The three-room apartment in which we lived does not deserve attention, situated on the first floor in a building seven storeys high, it housed at any given time no fewer than four, and no more than six of us. We shared mismatched chairs, a table, and little else. Four children, we shared one room and two beds. The boys bundled chaotically into one bed, a habit so ingrained that I still dislike sleeping alone. One apartment among many, our home was no different and no more decrepit than our immediate neighbours on either side. One mystery occurs to me now, which has not occurred to me before. At the start of the war, upon its declaration, the city lost about one third of its inhabitants, who took with them what they could manage and headed for the mountains or the sea and abandoned their homes. We did not take over these empty properties, then or later. Even at the start of the bombardment, when war came to our doorstep, we remained, as did the others, in the places allotted to us. Even in their absence we afforded respect to people who had abandoned us.
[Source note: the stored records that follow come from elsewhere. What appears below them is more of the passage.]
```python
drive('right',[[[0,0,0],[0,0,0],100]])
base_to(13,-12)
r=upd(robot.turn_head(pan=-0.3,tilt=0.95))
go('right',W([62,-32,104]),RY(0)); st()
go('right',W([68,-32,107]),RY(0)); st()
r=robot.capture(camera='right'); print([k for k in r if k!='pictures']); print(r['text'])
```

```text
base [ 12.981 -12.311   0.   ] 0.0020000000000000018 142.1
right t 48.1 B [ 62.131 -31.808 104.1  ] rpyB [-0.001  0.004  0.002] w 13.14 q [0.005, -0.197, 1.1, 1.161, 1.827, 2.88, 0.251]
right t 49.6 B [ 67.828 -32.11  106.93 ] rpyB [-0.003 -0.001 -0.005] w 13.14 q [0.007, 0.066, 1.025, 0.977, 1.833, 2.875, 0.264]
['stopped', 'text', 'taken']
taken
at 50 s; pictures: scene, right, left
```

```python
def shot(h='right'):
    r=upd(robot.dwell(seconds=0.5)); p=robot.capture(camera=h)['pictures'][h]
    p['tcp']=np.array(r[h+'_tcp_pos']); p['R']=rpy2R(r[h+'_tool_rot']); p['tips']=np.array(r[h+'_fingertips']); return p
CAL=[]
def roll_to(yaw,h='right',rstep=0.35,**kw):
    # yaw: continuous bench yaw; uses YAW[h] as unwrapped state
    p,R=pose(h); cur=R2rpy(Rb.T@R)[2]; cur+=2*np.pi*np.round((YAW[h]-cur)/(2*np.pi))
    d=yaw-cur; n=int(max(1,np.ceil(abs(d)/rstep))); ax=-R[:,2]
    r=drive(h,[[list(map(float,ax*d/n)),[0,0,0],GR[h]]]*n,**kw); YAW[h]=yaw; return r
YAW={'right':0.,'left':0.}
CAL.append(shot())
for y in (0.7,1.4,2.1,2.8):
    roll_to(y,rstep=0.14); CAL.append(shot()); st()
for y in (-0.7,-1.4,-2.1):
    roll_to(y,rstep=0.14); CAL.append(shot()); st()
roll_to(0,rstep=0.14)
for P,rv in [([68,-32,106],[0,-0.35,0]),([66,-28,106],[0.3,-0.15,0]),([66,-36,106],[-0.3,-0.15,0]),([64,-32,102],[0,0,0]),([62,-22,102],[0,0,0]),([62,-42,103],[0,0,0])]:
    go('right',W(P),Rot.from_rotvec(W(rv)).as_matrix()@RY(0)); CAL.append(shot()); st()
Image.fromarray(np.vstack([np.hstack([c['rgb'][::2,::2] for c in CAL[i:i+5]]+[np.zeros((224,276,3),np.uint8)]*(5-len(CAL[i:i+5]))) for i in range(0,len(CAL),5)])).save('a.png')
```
It is possible that the building dictated this. There would have been little use us occupying the other apartments. The professors, lawyers, doctors, clerks, the city officials and shop owners had their own entrances, their own stairwells. The tradesmen and labourers, along with those who could not find work, entered through the stairwells opening onto the inner courtyards. So that the building, as with many of the buildings in the city – and I think, in other cities, although I have not travelled much – folded about a core courtyard and kept separate the wealthy and the poor. In other countries these palazzi are known by their more proper names as
tenements
or
slums
, although, I believe, in other countries, they do not house the same variety of people. Opposite these apartments, as I have said, on the other side of the road, and therefore in the country, lay a vineyard, and more immediately a line of stone sheds, a place first for animals or produce, for olives and walnuts, for the safe storage of harvest, some of which were later adapted into workshops in which the goods brought from the fields were prepared. During the worst of the bombardment we temporarily fled the palazzi – taller, and easier targets for the mortars and bombs – and hid in the farm sheds. Although I spent much of my childhood in these buildings, either hiding or playing, I remember very little about the place, except how the musk of animals permanently coloured the air. The city, at this time, took on its own smell, of cooked and rotten meat, of the flesh of the dead.